Lèse-majesté: the crime of violating majesty, an offence against the dignity of a reigning sovereign or against a state.
Next week will be clogged with tributes to the 50th anniversary to "rock's greatest record," the Beatles' Sgt. Pepper.
But an equally important milestone passes tomorrow: the 40th anniversary of the most controversial, dangerous and gloriously offensive record ever made.
Just a year earlier, Queen - the Freddie Mercury band, not Elizabeth
Mountbatten-Windsor - had concluded their masterpiece album, A Night At
The Opera, with an electric but sincere version of "God Save The
Queen," just after the final gong of "Bohemian Rhapsody" faded. They closed the show with it for years. Rock
royalty, indeed.
The Sex Pistols were rebelling as much against bands like Queen as they were against royalty. But the specific approach, the lese majeste of "God Save The Queen," was the most singular moment of the rebellion.
There's no way a mere American, receiving Queen the band, Queen the monarch, and the Sex Pistols all as transatlantic translation, can truly understand how obscene this perversion of the national anthem sounded in 1977 Britain. There's no way to explain the patriotic frenzy of the Royal Jubilee, (Elizabeth II's 25th anniversary on the throne, and who would have thought SHE would still be around 40 years later). The Bicentennial kind of gets at it - but it would be like the Bicentennial with a living George Washington, or a descendant receiving Kennedy-style adulation, who was seen as the embodiment of the nation itself.
Even before you played the record - because it was most certainly NOT on the radio, so you had to buy it on reputation only, and that's IF you were lucky enough to find a store that would sell it - the obscenity began, with Her Majesty's face defaced by lettering that was then associated with ransom notes but now, precisely because of this record, is seen as "punk rock."
And as the record plays the nation that Hitler had bombed barely 30 years earlier, still full of millions of war veterans, was called "fascist." Elizabeth is lyrically, literally, stripped of her humanity - "she ain't no human being." The very notion of morality itself is rejected - "when there's no future, how can there be sin?"
The only American analogy I can come up with - and this is after decades of consideration - is Henrdix's Star Spangled Banner at Woodstock, another deconstructed version of a national anthem. And you would have to package it with a burning flag on the cover.
But there were a lot more hippies and Vietnam War opponents in August 1969 than there were first generation punk rockers in May 1977. And while the 1960s preached peace and love, "God Save the Queen" was pure apocalyptic nihilism, ending with "no future for you."
"You don't write 'God Save The Queen' because you hate the English race.
You write a song like that because you love them, and you're fed up
with them being mistreated"- Johnny Rotten
The Pistols' recorded legacy is incredibly brief: less than 20 completed tracks with the core lineup of Johnny Rotten, guitarist Steve Jones, and drummer Paul Cook, most of which are on the one true album. Sid Vicious, of course, never really played; the bass parts are either by Jones or by original bassist Glen Matlock.

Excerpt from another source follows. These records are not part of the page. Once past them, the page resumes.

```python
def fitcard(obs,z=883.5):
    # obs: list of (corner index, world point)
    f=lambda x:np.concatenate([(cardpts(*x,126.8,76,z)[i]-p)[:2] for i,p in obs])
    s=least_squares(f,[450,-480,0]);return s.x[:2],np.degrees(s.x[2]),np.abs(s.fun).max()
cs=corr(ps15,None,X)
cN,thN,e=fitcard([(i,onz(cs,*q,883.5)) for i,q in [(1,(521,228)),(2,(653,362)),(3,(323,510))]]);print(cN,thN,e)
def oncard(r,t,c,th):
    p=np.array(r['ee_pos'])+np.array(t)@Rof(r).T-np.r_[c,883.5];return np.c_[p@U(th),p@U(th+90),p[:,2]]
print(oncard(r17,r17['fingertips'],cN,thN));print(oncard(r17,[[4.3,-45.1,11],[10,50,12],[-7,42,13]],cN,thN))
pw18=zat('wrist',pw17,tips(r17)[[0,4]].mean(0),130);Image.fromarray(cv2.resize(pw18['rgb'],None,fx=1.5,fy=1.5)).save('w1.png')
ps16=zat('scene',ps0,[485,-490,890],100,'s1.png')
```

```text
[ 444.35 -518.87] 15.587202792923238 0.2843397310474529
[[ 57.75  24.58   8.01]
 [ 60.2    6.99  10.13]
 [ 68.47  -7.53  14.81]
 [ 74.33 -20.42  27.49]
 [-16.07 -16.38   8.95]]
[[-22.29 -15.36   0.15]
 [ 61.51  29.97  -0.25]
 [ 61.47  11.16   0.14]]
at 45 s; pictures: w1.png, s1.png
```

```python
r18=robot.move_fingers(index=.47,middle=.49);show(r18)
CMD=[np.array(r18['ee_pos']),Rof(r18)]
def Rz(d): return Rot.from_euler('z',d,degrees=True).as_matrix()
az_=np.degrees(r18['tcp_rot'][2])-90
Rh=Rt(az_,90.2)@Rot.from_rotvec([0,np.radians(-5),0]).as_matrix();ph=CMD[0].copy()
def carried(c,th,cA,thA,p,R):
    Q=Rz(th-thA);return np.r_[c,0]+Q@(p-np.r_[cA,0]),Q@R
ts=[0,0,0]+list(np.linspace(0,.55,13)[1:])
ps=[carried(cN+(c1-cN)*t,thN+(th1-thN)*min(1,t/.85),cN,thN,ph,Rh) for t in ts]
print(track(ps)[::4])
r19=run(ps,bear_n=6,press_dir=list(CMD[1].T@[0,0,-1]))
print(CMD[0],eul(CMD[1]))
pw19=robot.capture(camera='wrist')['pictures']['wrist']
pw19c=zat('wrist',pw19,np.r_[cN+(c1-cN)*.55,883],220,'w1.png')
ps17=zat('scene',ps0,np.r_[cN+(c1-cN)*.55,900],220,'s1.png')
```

The legend is that simplicity and Do It Yourself were the punk ethos - but that was the bands the Pistols inspired. Their own record is dense and layered and highly produced. Because it was nearly impossible for the band to play live without violence, Jones had little else to do and spent endless hours in the studio, overdubbing and overdubbing layers of guitar, which is why no other guitars sound like the guitars on Never Mind The Bollocks. Those guitars, and Rotten's snarl and sneer, are the defining sounds of the band.
On the surface, taken just as lyrics, other individual songs are more offensive than "God Save The Queen," especially the abortion rant "Bodies" ("fuck
this and fuck that/fuck it all you fucked up, fucking brat"), as is the never properly recorded "Belsen Was A
Gas," which comes off more as a failed shock joke.
But it's the four singles, all included on Never Mind The Bollocks, that are the core of the legend.
"Pretty Vacant" is a great rocker, but the lyric is less shocking,
other than Rotten's deliberate pronunciation of "vacant" as "va-CUNT."
And "Holidays in the Sun" is a desperate goodbye, and thus has a greater humanity to it. The critics tend to look back on the first single, "Anarchy In The
UK," as the masterpiece, and as it was first it may have broken more barriers. "I wanna destroy," indeed, though later punks like my hero Joe Strummer of the Clash had plans on how the rubble should be rebuilt.
But bile as bitter as "God Save The Queen" could never be duplicated, and rage this intense was unsustainable. The band self-destructed only months later. The one song more than any other, the one track that was not just part of rock history but of history itself, is "God Save The Queen."